Alex MacDonald

Personal information
- Full name: Alexandra Louise MacDonald
- Born: 3 October 1991 (age 34) Kingston upon Thames, Greater London, England
- Batting: Left-handed
- Bowling: Right-arm medium
- Role: All-rounder

Domestic team information
- 2008–2014: Gloucestershire
- 2014–2015: Yorkshire
- 2016: Staffordshire
- 2016: Loughborough Lightning
- 2017: Gloucestershire
- 2019–2021: Yorkshire
- 2020–2021: Northern Diamonds
- 2021: North Representative XI
- 2022: Lincolnshire

Career statistics
| Competition | WLA | WT20 |
| Matches | 65 | 53 |
| Runs scored | 1,705 | 856 |
| Batting average | 37.06 | 23.78 |
| 100s/50s | 2/11 | 0/6 |
| Top score | 117* | 71* |
| Balls bowled | 1,958 | 816 |
| Wickets | 44 | 34 |
| Bowling average | 21.65 | 20.47 |
| 5 wickets in innings | 1 | 0 |
| 10 wickets in match | 0 | 0 |
| Best bowling | 5/12 | 4/17 |
| Catches/stumpings | 26/– | 16/– |
- Source: CricketArchive, 8 October 2022

= Alex MacDonald (cricketer) =

English cricketer

Alexandra Louise MacDonald (born 3 October 1991) is an English cricketer who plays as an all-rounder, batting left-handed and bowling right-arm medium. She has played domestic cricket for Gloucestershire, Staffordshire, Yorkshire, North Representative XI, Lincolnshire and Northern Diamonds.

==Early life==
MacDonald was born on 3 October 1991 in Kingston upon Thames, Greater London.

==Domestic career==
===County cricket===
MacDonald made her county debut in 2008, for Gloucestershire against Dorset, in which she scored 34 in a 216 run victory. She took her maiden county five-wicket haul a year later, taking 5/12 against Dorset, as well as scoring her first county half-century the same season, with 59 against Wiltshire. She played for Gloucestershire until the 2014 season, with her best season coming in 2013, when she hit 468 runs in the County Championship, the third highest overall, with 1 century and 4 half-centuries.

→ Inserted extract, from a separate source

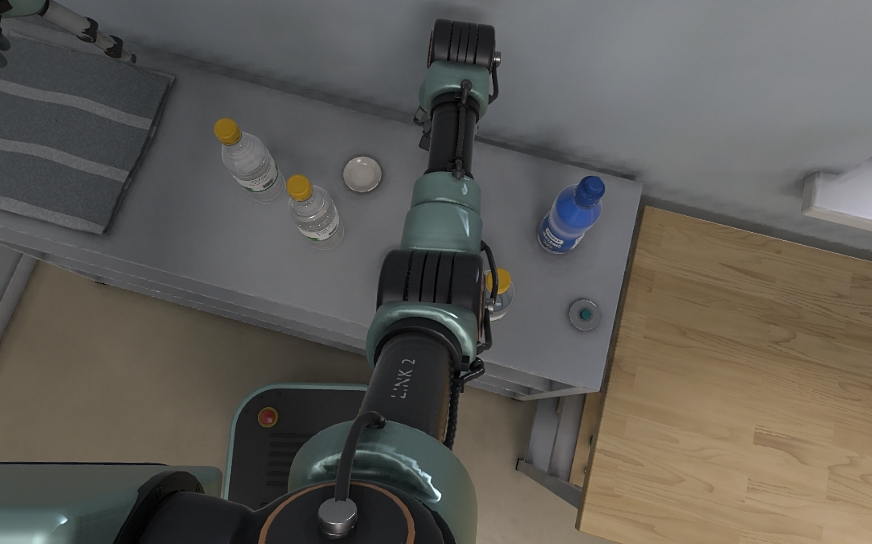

MacDonald played for Yorkshire in the 2014 Women's Twenty20 Cup, and was their leading run-scorer in the competition, with 193 runs including her Twenty20 high score of 71*. She also played one match for Gloucestershire in the 2014 Women's County Championship, in which she hit her highest List A score, of 117*. She played one more season for Yorkshire, in 2015, in which she took 4/28 in a match against Surrey.

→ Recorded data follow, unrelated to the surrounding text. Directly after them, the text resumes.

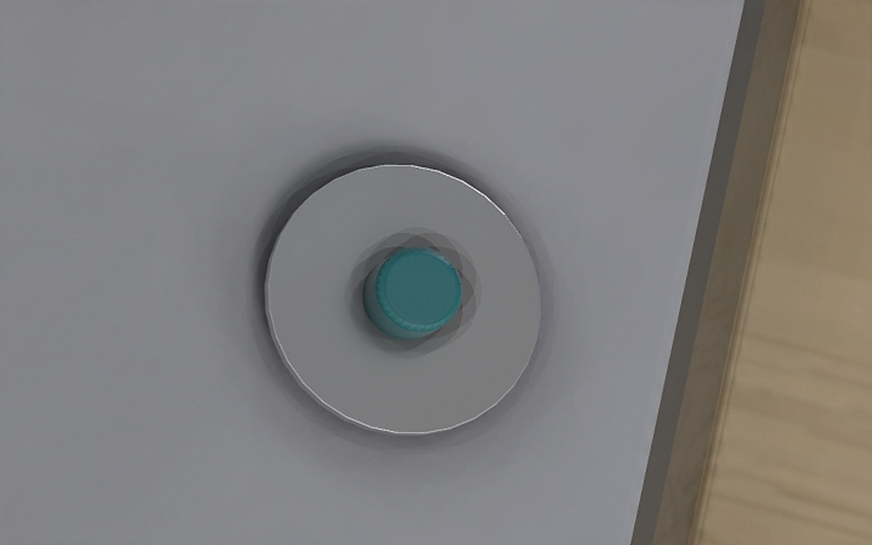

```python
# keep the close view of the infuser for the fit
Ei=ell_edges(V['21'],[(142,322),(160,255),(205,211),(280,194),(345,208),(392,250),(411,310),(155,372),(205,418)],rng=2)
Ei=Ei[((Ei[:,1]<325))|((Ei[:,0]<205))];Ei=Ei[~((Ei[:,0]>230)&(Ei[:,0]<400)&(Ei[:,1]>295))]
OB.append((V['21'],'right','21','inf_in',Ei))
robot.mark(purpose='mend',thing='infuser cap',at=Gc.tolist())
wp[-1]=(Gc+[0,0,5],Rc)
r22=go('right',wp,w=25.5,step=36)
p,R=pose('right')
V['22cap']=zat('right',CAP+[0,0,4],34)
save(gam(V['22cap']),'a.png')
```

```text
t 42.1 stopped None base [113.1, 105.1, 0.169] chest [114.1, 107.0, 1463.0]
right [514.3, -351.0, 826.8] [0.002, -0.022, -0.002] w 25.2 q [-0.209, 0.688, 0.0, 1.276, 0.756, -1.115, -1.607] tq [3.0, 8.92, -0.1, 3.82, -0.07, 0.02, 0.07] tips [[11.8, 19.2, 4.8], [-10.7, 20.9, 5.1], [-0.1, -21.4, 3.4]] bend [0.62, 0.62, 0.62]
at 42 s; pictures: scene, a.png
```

In 2016, MacDonald played one season for Staffordshire, in which she was most successful in the 2016 Women's Twenty20 Cup, scoring 99 runs at an average of 24.75. In 2017, she returned to Gloucestershire for one match, in which she hit 81 against Essex.

After a season's break, MacDonald returned to Yorkshire for the 2019 season, and was most successful with the ball in the Twenty20 Cup, taking 8 wickets at an average of 7.62. In 2021, MacDonald was named as part of the Yorkshire contingent of the North Representative XI squad for the Twenty20 Cup, as well as playing one match for Yorkshire. She hit one half-century for the North Representative XI, scoring 50 to help her side to a 5 wicket victory over North East Warriors. In 2022, she joined Lincolnshire for the Twenty20 Cup, scoring 56* in the second of two matches she played for the side that season.

===Regional cricket===
MacDonald was also in the Loughborough Lightning squad for the 2016 Women's Cricket Super League, but did not play a match.

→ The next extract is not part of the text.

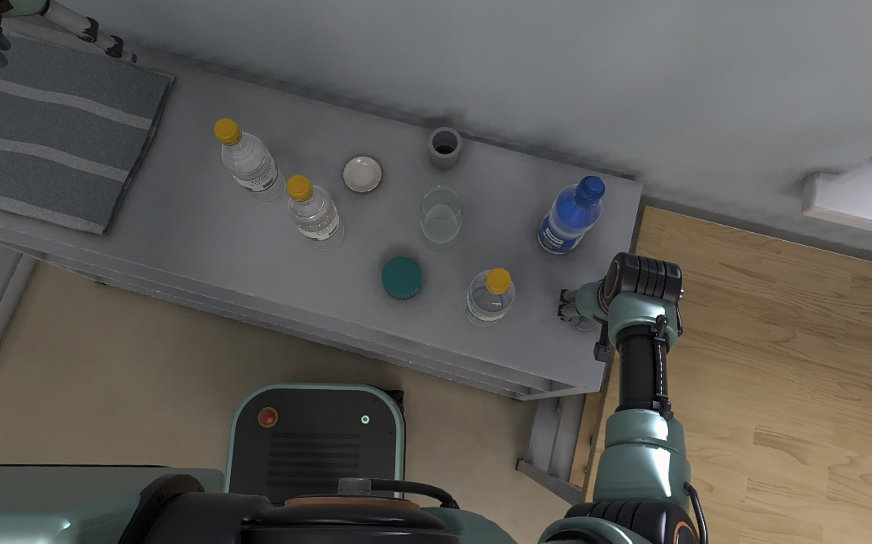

In 2020, MacDonald played for Northern Diamonds in the Rachael Heyhoe Flint Trophy. She appeared in seven matches as the side reached the final, scoring 122 runs at an average of 20.33 and taking 4 wickets at an average of 20.25. Her high score for the side came in a match against North West Thunder, in which she scored 92 to bring the team within one win of the final. In 2021, she played seven matches for the side across the Rachael Heyhoe Flint Trophy and the Charlotte Edwards Cup, with a high score of 39. She also took 9 wickets in the Charlotte Edwards Cup, including her Twenty20 best bowling figures of 4/17, taken against Western Storm.